This article was written by Michael Armstrong, Associate Professor of Operations Research, and was originally published in The Conversation.
October 17 marks the fourth anniversary of Canada’s recreational drug legalization. When the Cannabis Act was passed in 2018, Canada became the second country in the world to legalize the purchase, possession and non-medical use of cannabis by adults.
Now, four years later, the federal government is reviewing the law to see if it meets Canadian needs. Morris Rosenberg, the former deputy minister of law, will chair the expert panel on the project.
Also, the Ontario Cannabis Shop has announced a “full review” of its pricing. Other provincial and federal governments should follow these examples and start looking to improve their drug laws.
Rapid growth of the industry
In Canada’s first month with legalized recreational drugs, there were only about 100 licensed shops and sales of just $42 million.
But the business grew quickly — even though the pandemic didn’t slow it down — and now has more than 3,300 licensed Canadian stores. Legal cannabis products are more available than ever.
Legal products will be more competitive with legal ones due to a 25 percent drop in dry drug prices starting in 2018. In some states, they now start at $3.57 per gram and up to taxes. The improvement in the quality of the drug product has made those products more competitive with the legal ones.
As a result, monthly recreational drug sales reached $395 million in July, more than half of Canadian beer sales.
However, not everything is good for the industry. Producers have lost their profits because of too many products. Meanwhile, stores in some areas, such as Toronto and Manitoba, have too many competitors.
After little information about the health effects of marijuana for years, evidence is starting to emerge. A recent study found an increase in drug clinics among young children – all the more reason to review drug laws.
Government review is about things that are within its jurisdiction, such as manufacturers, products and amnesties. As governments regulate sales and consumption, it is important that they review their laws.
Cannabis taxes are different
In addition to health-related issues, states should also look at their drug laws for taxation. Cannabis excise taxes in Ontario in 2021-22 reached $215 million, twice the previous year. Revenue from its Ontario-based Cannabis dealer doubled to $184 million. I think Ontario also collected $121 million in sales tax, and added drug tax revenue of $520 million.
That means the provincial government received about 30 cents of every dollar residents spent on legal recreational drugs last year. The Ontario Cannabis Shop spent six cents on operating expenses.
In my comparison, I think the government collected eight cents in taxes. That left 20 cents for retailers and 36 cents for manufacturers. Some of those businesses were subject to government licenses, property taxes and income taxes.
Or consider Alberta, which often brags about its zero sales tax but doesn’t mention its hefty 16.8 percent cannabis tax. That additional cost may account for $74 million of the $164 million Alberta collected in drug taxes last year.
Governments really need money from somewhere. But is it fair to take more from consumers in ways that ignore the company’s low profitability?

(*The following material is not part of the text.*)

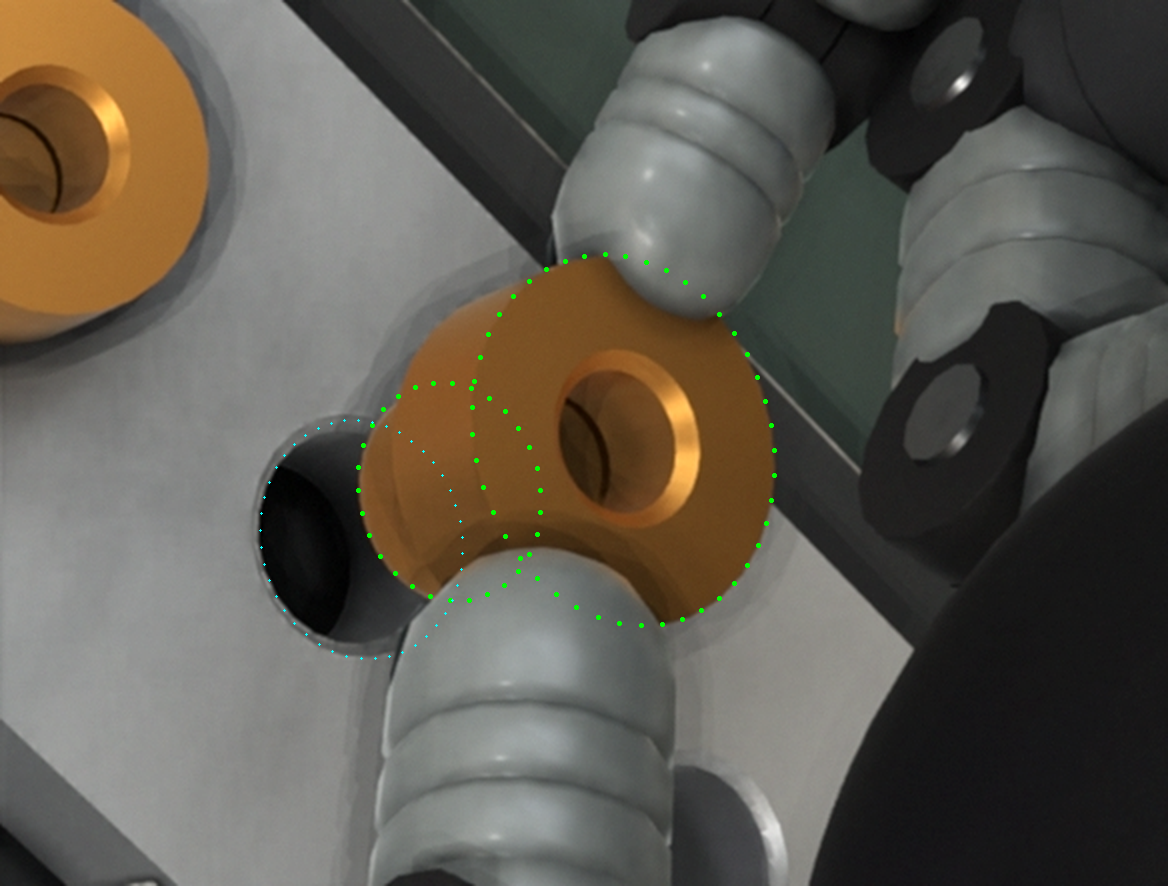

Provinces should also review the management of their drug industry, including maintaining their wholesale industry. The Cannabis Shop of Ontario, for example, collects a wholesale markup of 31 per cent — even on non-affiliated sales, when growers sell directly to stores — and just 10 per cent to cover its operating costs.
And based on individual actions, the centers will remain intact. When a computer crisis in Ontario and a strike in British Columbia temporarily halted shipments from drug agencies last summer, retailers lost money because their products ran out. Why not ship products directly from producers to retailers, like Saskatchewan?
The second issue is whether local drug agencies have large stores. Quebec’s profitable cannabis industry has just 38 per cent, compared to Ontario’s Cannabis Store which has 74 per cent. But with fewer stores per capita than other states, its legal sales per capita are the lowest. That left the market open to illegal buyers.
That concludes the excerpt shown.